Le mythe du consommateur éthique
The myth of the ethical consumer
Timothy M. Devinney, Pat Auger et Giana M. Eckhardt
Cambridge University Press 2010, 244 pages
Un ouvrage phare dont l’ambition est de dépasser les notions abstraites de consommation responsable dans une perspective normative et généralement basée exclusivement sur des enquêtes sociologiques où prime le déclaratif sans considération du comportemental. Comme le notent les auteurs, ces études représentent pourtant 90 % des recherches empiriques sur la consommation responsable, malgré des biais manifestes.
Par une synthèse des recherches sur le sujet et leurs propres expérimentations, les auteurs concluent que :
o Les variables de sexe, d’âge et de richesse sont peu significatives dans les comportements de consommation responsable (p. 86),
o Qu’il est préférable de marquer une caractéristique responsable d’un produit plutôt que de communiquer globalement sur son positionnement éthique (p. 105),
o Que les différences culturelles en matière de consommation éthique pèsent beaucoup moins qu’il a pu être suggéré.
L’ouvrage, basé sur des enquêtes économiques, sur des observatoires d’arbitrages à choix multiples, fournit une vision nettement plus complexe que celle délivrée fréquemment. Les auteurs détruisent l’idée qu’une information sur les caractéristiques éthiques du produit puissent en soi avoir un effet déterminant sur les comportements d’achats.
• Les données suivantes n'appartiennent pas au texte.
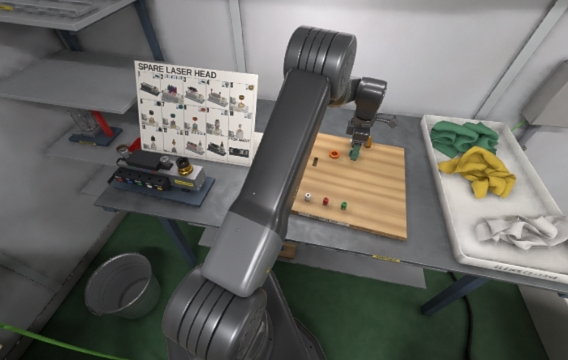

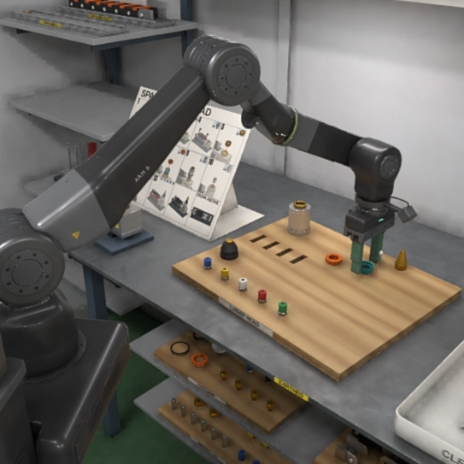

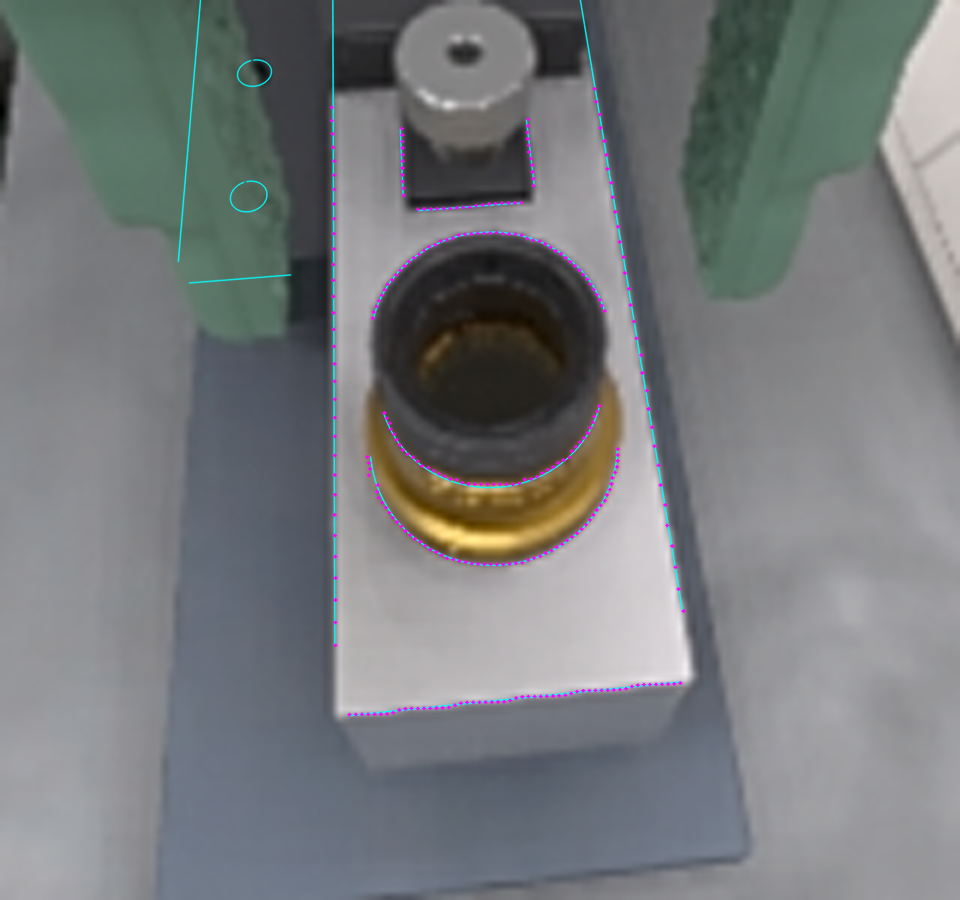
Après avoir noté le biais qui consisterait à opposer des produits « éthiques » à des produits qui ne le seraient pas, les auteurs observent que si les thèmes sociaux ou environnementaux sont importants dans l’esprit des consommateurs, ils ne les considèrent pas comme significatifs pour eux-mêmes. Les consommateurs placent le ratio qualité / prix en déterminant majeur et estiment que les problèmes liés à des questions de responsabilité relèvent davantage de l’action publique que d’eux-mêmes.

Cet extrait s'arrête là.